それにポートセルミで出会った農夫が噛み付き、口論に発展してしまった。

「化け物を連れた連中を雇うだなんて、おめえの目はケムケムベスだべか!?」
「おめえこそ、この人達を疑うだなんて頭にトンネラーでも巣食ったベか!!」

―気分悪りいなぁ。
収拾のつかない口論を見るのも気分悪いが、本人達の前で信用できねえだとか、人様の仲間を化け物だとかよく言えたもんだな。

「私を化生と蔑むのは一向に構わぬ。だが、サトチー様に対する侮辱は許さぬ!!」

サトチーに対する攻撃に関しては短気なピエールが吼えると、部屋は静かになった。

「あなた達にとってモンスターとは畏怖の対象でしかないのかもしれません。ですが、僕達にとって彼等は大事な家族であり、信頼のおける仲間です。
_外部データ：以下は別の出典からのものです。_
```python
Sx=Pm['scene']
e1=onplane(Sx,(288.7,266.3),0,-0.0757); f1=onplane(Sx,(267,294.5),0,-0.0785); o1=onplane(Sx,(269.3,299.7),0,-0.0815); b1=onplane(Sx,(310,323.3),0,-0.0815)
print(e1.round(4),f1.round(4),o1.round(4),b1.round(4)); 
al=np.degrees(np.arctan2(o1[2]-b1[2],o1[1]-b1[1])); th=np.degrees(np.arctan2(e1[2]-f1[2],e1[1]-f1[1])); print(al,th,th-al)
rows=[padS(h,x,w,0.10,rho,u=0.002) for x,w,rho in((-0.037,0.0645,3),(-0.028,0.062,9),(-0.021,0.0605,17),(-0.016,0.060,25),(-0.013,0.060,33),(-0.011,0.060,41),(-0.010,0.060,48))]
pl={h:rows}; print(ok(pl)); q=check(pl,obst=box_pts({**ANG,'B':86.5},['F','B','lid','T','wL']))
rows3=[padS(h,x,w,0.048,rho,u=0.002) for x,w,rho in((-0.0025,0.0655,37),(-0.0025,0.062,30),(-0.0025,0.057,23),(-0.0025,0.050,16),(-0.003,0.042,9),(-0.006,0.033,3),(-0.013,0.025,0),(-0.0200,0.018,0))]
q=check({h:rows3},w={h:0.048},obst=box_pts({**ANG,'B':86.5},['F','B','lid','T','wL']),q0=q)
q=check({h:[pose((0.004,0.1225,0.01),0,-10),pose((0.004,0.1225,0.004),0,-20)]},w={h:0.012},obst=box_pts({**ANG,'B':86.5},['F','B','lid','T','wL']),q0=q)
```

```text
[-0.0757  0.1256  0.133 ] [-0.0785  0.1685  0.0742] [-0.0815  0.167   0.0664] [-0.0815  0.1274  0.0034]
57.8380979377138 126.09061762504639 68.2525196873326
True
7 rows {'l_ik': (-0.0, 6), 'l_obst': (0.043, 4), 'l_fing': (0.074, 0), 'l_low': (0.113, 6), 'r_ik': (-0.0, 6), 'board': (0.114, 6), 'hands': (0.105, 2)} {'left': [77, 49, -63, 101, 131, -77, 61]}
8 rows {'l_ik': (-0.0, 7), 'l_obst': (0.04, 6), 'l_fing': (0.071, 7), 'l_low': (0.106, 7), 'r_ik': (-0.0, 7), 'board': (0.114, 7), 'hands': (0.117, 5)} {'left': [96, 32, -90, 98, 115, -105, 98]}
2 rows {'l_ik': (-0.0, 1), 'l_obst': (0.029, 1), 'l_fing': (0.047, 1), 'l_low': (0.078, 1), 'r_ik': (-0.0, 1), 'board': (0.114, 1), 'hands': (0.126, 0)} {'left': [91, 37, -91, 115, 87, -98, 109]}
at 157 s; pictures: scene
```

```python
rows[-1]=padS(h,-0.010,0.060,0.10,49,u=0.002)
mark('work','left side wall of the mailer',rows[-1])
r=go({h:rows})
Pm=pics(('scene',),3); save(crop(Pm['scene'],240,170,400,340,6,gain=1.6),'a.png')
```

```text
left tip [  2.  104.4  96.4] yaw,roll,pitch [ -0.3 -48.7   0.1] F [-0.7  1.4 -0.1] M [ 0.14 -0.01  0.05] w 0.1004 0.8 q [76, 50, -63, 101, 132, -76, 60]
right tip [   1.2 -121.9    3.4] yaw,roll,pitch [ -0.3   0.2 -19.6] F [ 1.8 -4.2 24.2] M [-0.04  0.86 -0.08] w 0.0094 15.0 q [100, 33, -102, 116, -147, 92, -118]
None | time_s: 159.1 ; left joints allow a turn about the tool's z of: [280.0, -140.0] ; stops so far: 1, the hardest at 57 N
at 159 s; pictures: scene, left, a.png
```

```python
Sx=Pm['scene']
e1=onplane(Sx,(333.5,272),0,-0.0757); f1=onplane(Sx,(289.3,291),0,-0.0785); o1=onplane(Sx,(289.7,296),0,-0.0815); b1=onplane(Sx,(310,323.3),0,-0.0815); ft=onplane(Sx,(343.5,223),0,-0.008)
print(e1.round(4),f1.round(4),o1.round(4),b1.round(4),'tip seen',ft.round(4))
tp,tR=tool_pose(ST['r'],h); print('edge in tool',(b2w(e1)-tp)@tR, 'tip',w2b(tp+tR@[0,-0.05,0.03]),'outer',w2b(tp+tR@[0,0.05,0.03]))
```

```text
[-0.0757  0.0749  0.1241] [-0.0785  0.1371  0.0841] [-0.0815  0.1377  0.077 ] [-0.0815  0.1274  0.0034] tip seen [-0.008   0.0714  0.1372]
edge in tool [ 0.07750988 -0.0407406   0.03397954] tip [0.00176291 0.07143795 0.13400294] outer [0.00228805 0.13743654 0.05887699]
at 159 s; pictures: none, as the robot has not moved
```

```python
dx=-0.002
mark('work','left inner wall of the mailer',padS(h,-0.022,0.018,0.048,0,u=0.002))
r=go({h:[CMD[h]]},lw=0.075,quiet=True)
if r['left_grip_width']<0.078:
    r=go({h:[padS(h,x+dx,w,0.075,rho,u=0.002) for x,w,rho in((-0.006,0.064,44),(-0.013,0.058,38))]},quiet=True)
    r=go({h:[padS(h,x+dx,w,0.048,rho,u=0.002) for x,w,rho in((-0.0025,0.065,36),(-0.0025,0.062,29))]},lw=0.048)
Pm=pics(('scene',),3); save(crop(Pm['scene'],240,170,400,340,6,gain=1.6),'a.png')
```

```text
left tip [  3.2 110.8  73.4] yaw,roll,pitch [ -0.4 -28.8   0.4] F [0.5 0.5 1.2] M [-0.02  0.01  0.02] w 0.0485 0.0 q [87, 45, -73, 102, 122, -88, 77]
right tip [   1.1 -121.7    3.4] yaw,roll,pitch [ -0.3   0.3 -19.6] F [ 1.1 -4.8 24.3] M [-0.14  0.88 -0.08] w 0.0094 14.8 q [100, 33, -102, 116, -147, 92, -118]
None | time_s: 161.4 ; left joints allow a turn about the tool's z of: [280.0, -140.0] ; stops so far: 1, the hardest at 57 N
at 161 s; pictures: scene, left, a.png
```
仲間を信用して頂けないと仰るのならば、この仕事はお受けできません」

そう言いながらテーブルの上に前金の入った袋を置くサトチー。
その言葉にピエールは感激の涙し、ブラウンはサトチーに強く抱きつく。

「信用する…あんたも、あんたの仲間もだ…だから、金をしまって欲しいだ」
「村長!!」
「なら、おめえが魔物を退治するだか?おめえにも、村の誰にも無理だんべ? 村を救うにはこの人達を信用して全てを任せるしかないだ」

再び静まり返る部屋、数秒の沈黙を破って席を立ったのは最後まで懐疑的だった男。

「勝手にするだよ!そん代わり、おらも好きなようにやらせてもらうだ。よそ者にデカイ顔されて黙ってられねえべ」

男はボロボロの扉を蹴破らんばかりの勢いで乱暴な足音を立てて家を飛び出す。
村の総意を得たとは言い難いが、俺達は改めて依頼を受ける事になった。

「あんたらにはこれを渡すだ。きっと何かの力になってくれるだよ」

村長から手渡されたのは奇妙な装飾が施された腕輪。

「なんでも、不思議な力が込められてるって話だで。ぜひ持ってって欲しいだ。おらぁ、あんたらを信用したべよ」

魔物のすみかはこの村の西にある。距離にして半日かからない程度。
馬車に飛び乗り、白い馬を早足で走らせる。

嘗ては敵だったモンスター達も、今ではサトチーの信頼に応えて力を貸してくれる。
俺達も村長の信頼に応えて力を貸してやることにしましょうかね。



旅人を乗せた馬車は走り去り、村長と農夫の二人だけが残された村長の家。
農夫が震える声で村長に問う。

「村長。なんであの腕輪を渡しただか?」
「あの腕輪さ持ってれば、間違いなく魔物を仕留められるべ」
「んだども、あれで魔物を仕留めるって事は…」
「…なぁんも問題ねえ…これで村は安泰だぁ」

ほぼ白湯に近い出涸らしのお茶をすすり、村長が細く息を吐く。